Como ocurre con esos niños cuando llegan a tener la posesión de algún juguete mágico, estuve hasta altas horas de la madrugada con aquel espectáculo fascinante. Regresé a situaciones que hacía mucho tiempo se habían borrado de mi frágil memoria y confieso que ciertamente fue una gran velada. Me divertía hojeando aquel álbum de fotografías sorpresivas, que se cambiaban con el simple movimiento de mis dedos; allí estaba grabada mi vida, los objetos en que se pasaron aquellas miradas rápidas e indiscretas, que por múltiples razones sólo viví fracciones de segundo; estaba el producto de las miradas profundas y analíticas; el de las indiferentes, que dejaron la huella banal de las pequeñas cosas sin trascendencia; las de la furia, con el adversario enfrente, tenso y estático en una posición cómica ya listo para dar el zarpazo decisivo. Muchas eran infinitamente agradables, corno los rostros y piernas de mujeres pasajeras que me agradaron y se fueron para siempre borrándose como un sueño. No cabía de gozo. Quise llamar a algún amigo, pero recordé que no tengo teléfonos ni tampoco amigos; además, cual-quier imprudencia podía crearme fama de estar haciendo experimentos en áreas prohibidas, lo cual incorporaba el riesgo de desatar el odio y los fantasmas de la envidia en los que se enteraran, y debo reconocerlo, al primer impacto yo mismo dudaba que todo aquello fuera cierto. Así que me acosté sin poder dormir en aquella corta y confusa noche llena de sortilegios y huellas luminosas.

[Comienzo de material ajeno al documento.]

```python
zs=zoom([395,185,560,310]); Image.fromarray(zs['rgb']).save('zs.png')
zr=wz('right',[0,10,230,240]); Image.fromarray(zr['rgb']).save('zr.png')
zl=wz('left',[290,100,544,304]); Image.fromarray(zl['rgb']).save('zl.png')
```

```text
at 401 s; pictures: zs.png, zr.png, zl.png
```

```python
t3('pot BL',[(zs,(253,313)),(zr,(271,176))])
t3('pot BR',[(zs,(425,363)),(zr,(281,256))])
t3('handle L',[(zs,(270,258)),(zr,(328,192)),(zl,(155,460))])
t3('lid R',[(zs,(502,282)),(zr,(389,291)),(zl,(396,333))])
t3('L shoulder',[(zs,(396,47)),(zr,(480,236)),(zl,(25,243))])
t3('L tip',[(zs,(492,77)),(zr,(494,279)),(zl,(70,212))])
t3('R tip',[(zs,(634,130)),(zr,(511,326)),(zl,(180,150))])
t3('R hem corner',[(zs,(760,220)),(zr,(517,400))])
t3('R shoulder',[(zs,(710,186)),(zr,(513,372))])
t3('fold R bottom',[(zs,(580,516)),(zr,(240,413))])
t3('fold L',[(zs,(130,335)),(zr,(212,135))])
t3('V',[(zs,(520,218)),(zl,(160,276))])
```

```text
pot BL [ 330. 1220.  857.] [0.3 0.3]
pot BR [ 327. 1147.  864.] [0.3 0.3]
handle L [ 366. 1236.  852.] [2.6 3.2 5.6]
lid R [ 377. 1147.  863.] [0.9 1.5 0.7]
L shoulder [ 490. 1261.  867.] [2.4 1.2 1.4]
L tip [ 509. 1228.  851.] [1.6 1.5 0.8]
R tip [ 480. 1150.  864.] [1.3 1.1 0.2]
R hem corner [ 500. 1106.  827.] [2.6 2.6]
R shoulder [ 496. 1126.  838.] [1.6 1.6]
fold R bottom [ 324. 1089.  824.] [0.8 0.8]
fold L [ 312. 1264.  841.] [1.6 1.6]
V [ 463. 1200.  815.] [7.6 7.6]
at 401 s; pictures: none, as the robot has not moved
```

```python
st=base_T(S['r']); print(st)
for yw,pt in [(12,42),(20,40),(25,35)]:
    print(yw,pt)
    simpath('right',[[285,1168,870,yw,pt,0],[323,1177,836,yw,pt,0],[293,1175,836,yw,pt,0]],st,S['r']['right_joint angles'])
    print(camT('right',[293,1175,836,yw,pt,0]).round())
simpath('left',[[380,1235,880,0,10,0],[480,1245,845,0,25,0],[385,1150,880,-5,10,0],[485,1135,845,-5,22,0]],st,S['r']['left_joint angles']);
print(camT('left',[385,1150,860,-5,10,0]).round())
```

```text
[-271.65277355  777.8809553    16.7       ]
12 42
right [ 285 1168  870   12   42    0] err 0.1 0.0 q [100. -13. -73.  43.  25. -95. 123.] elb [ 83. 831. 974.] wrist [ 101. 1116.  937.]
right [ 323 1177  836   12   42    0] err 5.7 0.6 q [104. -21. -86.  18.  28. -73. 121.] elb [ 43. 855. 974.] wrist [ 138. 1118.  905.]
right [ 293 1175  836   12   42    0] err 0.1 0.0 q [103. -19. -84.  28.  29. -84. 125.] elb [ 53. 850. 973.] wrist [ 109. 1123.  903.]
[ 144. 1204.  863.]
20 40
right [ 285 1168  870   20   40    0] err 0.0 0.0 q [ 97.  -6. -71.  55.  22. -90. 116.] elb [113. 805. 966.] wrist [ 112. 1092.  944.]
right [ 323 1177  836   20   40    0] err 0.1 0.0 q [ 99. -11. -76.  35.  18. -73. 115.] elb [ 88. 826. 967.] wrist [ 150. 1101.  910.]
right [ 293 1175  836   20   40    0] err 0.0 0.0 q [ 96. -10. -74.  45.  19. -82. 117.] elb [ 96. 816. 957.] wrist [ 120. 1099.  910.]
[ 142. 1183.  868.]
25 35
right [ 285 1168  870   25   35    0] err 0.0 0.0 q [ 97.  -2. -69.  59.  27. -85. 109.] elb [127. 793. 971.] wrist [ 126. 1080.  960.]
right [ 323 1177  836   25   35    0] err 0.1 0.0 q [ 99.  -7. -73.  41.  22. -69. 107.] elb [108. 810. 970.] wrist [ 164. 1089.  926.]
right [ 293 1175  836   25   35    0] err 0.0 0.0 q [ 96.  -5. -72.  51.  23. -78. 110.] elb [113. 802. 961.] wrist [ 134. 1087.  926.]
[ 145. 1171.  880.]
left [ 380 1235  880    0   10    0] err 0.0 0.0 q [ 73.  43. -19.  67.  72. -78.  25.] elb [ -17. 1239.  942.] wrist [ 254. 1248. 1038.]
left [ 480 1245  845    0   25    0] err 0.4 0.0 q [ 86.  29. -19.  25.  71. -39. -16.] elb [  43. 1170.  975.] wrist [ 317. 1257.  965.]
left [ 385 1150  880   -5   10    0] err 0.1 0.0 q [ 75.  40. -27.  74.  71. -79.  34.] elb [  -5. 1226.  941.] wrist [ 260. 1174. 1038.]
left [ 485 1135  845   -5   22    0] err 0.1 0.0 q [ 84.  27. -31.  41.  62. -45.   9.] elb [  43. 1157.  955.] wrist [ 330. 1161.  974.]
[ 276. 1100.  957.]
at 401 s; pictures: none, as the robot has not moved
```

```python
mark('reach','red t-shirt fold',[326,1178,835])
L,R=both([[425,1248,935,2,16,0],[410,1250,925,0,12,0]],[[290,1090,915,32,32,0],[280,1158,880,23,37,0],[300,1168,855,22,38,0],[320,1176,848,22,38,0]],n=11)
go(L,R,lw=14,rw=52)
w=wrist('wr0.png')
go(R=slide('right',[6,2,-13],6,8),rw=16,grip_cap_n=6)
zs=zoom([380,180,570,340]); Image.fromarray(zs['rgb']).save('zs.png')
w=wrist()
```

Fue a la mañana siguiente cuando pude reafirmar la existencia del fenómeno al ensayar de nuevo en el cuarto oscuro. Todos los lentes conservaban la misma capacidad reproductora de las figuras visualizadas durante el tiempo de su uso. De inmediato decidí ir a donde un anciano optometrista que vive retirado en las afueras del Ávila, por el viejo camino de los españoles. Es un hombre completamente abocado a los misterios de la óptica, que yo sabía que hacía experimentos enfrentando los rayos del sol con los reflejos de la luna, los cuales desencadenaban fantásticas tormentas de colores; además, de él se decía que había logrado producir el arco iris en la noche. Confiado en sus profundos conocimientos le pedí que examinara cuidadosamente con de los vidrios a la vez que le confesaba mi secreto. El experto en lentes los tomó con sumo interés y los sometió a la luz. Al ver la proyección sonrió evidentemente emocionado, y se limitó a decirme con suavidad:

—Cuídelos amigo, este es uno de los maravillosos casos que he conocido que son el producto de una mirada cautivante; sólo hay una auténtica mirada de este tipo en un millón de ojos, tienen la visión tan aprehensiva que dejan una huella imborrable en el cristal.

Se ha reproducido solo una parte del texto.